Total Ethereum (ETH) locked in DeFi hits new all-time high

Since December 2017, the number of Ethereum (ETH) locked in Decentralized Finance (DeFi) has increased by 22,400%, reaching an all-time high of 4.5 million ETH.


Why Ethereum locked in DeFi strong growth?

In the past month, more than 1,000,000 ETH (worth $ 146 million) has been deposited in DeFi products. In particular, MakerDAO alone, the decentralized credit platform behind DAI, has requested 500,000 ETH deposits since mid-November. MakerDAO currently holds nearly half of the ETH locked in DeFi. And the reason is that MakerDao has launched Multi-Collateral Dai (MCD). This is a significant upgrade that extends the range of accepted collateral types besides ETH. At the same time, MCD allows users to create interest in DAI.

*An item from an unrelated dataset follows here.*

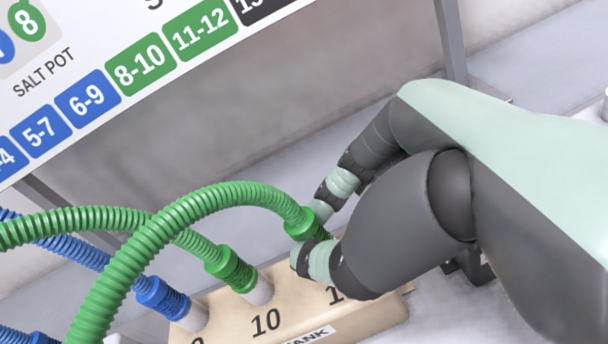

Faced with the recent buzz surrounding the Ethereum Foundation is planning to stop funding for most of the internal teams, this growth is encouraging for the future of the Ethereum ecosystem. The use of ETH in DeFi will be an attractive catalyst for the recovery of ETH price.

In particular, the third quarter of 2019 recorded an increase of 1,589% in the number of new addresses compared to the second quarter, as well as a rise of 497% in the name of loans issued.

We have the top 5 DeFi platforms as follows:

  • Maker – 2,300,000 ETH
  • Synthetix – 1,100,000 ETH
  • Compound – 619,400 ETH
  • InstaDapp – 236,700 ETH
  • Uniswap – 180,100 ETH

However, Ethereum’s big exposure in the DeFi market may not come without risks. Blockchain developer, Micah Zoltu, has warned of security holes in MakerDAO. This vulnerability will allow bad actors to usurp over $ 340 million of ETH from Maker, Synthetix, Compound, and any DAI integrated system.

The Maker Foundation said it was aware of this problem. However, it is because of Zoltu’s article that the vulnerability will be more exploited. Therefore, the platform came up with a solution that proposed developing a user security management module, which could be provided to affected parties – including potential victims of the vulnerability – 24 hours to vote or veto changes.